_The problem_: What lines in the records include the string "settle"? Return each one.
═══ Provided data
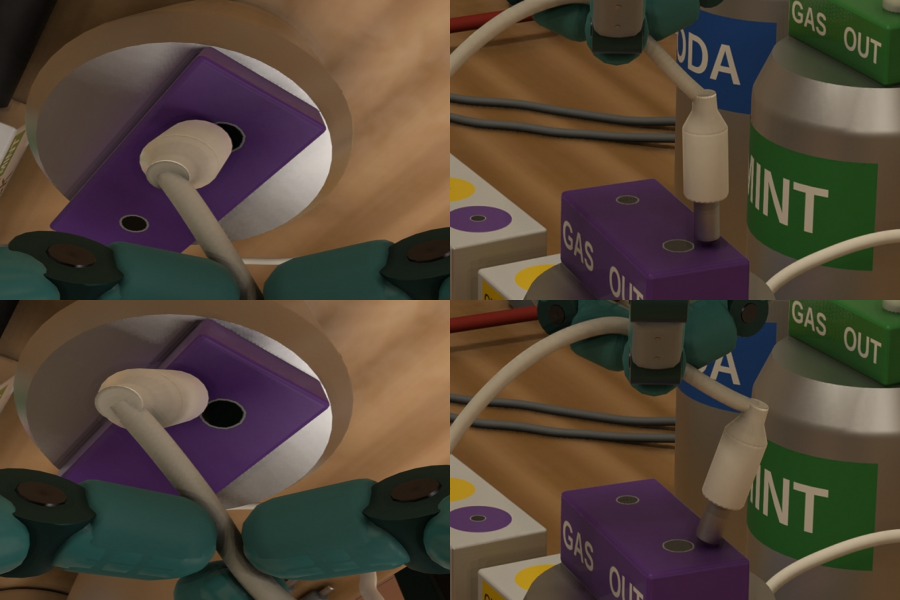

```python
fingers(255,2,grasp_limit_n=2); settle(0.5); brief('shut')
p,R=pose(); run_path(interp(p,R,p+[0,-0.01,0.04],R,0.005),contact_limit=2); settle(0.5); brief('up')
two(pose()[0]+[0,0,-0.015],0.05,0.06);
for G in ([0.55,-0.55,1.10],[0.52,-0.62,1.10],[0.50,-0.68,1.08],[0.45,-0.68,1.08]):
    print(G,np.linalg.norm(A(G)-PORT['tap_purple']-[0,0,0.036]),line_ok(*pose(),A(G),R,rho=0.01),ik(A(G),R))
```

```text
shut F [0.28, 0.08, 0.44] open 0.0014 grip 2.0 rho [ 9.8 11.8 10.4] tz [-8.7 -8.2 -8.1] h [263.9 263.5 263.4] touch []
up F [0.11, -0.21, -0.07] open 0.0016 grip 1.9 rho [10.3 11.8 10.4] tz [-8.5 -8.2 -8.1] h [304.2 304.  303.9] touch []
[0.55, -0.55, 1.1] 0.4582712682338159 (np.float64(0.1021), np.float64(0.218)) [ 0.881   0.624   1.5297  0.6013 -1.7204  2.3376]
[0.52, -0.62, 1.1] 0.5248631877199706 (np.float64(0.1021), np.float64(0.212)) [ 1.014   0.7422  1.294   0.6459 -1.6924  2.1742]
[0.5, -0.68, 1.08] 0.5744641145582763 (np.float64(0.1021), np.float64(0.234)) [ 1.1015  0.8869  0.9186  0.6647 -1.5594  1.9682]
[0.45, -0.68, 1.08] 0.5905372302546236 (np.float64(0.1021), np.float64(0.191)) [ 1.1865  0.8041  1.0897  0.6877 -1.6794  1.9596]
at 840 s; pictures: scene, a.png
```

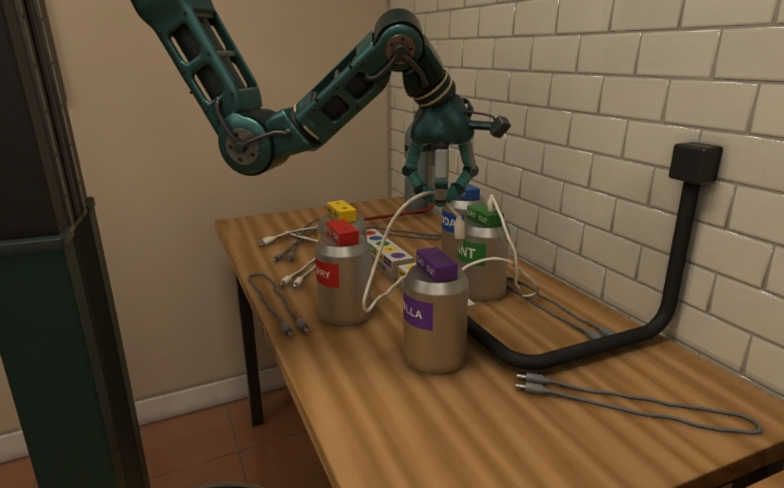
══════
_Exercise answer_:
fingers(255,2,grasp_limit_n=2); settle(0.5); brief('shut')
p,R=pose(); run_path(interp(p,R,p+[0,-0.01,0.04],R,0.005),contact_limit=2); settle(0.5); brief('up')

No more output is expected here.